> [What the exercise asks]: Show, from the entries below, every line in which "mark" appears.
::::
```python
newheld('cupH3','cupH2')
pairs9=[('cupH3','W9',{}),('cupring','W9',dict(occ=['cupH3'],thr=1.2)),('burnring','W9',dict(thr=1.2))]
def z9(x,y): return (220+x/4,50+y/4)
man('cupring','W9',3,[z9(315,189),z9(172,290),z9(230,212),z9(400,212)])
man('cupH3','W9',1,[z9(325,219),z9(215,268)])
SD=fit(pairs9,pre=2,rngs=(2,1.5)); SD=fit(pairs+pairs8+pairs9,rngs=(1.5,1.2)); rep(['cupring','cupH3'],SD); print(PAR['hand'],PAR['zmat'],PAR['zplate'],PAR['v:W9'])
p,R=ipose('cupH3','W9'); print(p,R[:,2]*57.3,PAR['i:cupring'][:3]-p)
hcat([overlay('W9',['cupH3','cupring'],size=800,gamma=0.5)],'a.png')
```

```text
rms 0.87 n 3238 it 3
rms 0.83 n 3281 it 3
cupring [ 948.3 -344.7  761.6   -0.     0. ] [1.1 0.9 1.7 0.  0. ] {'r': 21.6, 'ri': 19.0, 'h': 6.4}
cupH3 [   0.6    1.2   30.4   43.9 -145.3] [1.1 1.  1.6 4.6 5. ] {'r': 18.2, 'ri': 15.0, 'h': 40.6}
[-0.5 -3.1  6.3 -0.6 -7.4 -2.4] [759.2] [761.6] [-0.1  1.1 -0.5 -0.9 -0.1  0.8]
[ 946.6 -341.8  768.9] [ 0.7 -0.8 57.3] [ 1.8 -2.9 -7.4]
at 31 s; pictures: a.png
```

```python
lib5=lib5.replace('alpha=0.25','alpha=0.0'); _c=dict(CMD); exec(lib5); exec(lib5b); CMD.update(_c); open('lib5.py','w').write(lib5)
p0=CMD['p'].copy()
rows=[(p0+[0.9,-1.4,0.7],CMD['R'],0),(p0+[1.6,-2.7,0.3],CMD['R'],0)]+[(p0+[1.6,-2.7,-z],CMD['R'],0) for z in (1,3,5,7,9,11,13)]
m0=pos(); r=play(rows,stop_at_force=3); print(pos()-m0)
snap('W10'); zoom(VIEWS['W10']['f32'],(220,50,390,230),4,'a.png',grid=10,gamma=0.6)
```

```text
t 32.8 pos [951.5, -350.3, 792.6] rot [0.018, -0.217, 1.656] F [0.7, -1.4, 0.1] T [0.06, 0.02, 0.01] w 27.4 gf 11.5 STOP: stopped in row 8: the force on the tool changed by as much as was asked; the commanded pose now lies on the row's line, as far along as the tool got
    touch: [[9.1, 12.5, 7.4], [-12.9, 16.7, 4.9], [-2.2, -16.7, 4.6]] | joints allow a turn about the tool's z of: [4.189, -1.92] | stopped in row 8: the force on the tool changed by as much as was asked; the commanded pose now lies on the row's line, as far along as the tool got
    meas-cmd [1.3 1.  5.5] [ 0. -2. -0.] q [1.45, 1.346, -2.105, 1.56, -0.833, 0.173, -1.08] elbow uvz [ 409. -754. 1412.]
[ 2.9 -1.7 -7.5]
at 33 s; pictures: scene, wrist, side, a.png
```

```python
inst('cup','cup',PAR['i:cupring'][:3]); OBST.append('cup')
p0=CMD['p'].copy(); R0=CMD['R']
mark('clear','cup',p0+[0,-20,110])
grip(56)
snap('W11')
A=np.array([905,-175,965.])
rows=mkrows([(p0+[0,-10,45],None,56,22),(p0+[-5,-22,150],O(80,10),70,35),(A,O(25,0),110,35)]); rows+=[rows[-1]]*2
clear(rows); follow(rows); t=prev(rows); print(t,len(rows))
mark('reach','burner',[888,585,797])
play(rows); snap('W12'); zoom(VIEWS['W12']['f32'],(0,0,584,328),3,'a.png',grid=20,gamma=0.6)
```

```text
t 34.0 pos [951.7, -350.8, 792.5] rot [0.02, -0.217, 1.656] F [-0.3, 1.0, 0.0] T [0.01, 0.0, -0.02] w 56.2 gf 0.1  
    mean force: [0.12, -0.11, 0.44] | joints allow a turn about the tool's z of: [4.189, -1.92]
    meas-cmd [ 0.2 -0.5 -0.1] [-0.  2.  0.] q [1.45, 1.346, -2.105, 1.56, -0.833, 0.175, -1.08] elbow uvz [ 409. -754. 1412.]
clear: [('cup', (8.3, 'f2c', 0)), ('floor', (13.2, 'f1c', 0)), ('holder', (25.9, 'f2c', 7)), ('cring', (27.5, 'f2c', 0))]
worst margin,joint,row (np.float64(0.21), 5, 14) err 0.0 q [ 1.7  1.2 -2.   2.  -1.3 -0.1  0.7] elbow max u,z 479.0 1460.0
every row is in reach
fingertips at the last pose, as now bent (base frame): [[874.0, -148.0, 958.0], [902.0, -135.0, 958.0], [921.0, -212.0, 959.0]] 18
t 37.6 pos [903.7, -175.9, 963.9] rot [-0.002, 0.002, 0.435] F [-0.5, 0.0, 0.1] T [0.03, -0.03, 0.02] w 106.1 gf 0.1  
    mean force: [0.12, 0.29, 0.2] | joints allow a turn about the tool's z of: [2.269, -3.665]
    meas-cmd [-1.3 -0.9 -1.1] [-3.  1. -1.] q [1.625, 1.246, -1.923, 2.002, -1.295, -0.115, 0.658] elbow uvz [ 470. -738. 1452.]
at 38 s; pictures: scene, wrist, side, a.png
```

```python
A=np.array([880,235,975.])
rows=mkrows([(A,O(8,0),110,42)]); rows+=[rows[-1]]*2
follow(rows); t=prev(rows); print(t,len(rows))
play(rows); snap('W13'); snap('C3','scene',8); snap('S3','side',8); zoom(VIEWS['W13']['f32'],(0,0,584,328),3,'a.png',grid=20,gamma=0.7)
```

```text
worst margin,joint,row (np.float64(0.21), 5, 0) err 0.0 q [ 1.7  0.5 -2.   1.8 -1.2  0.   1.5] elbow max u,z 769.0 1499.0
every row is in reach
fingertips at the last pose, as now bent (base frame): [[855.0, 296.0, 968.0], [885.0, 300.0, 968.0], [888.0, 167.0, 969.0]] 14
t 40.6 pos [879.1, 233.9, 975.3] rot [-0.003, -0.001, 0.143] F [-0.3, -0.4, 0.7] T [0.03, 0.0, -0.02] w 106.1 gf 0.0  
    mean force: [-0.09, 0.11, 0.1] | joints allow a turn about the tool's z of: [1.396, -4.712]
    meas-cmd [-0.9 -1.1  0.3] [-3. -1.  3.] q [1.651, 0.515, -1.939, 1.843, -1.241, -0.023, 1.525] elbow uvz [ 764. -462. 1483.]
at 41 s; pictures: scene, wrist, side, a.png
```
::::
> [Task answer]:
mark('clear','cup',p0+[0,-20,110])
mark('reach','burner',[888,585,797])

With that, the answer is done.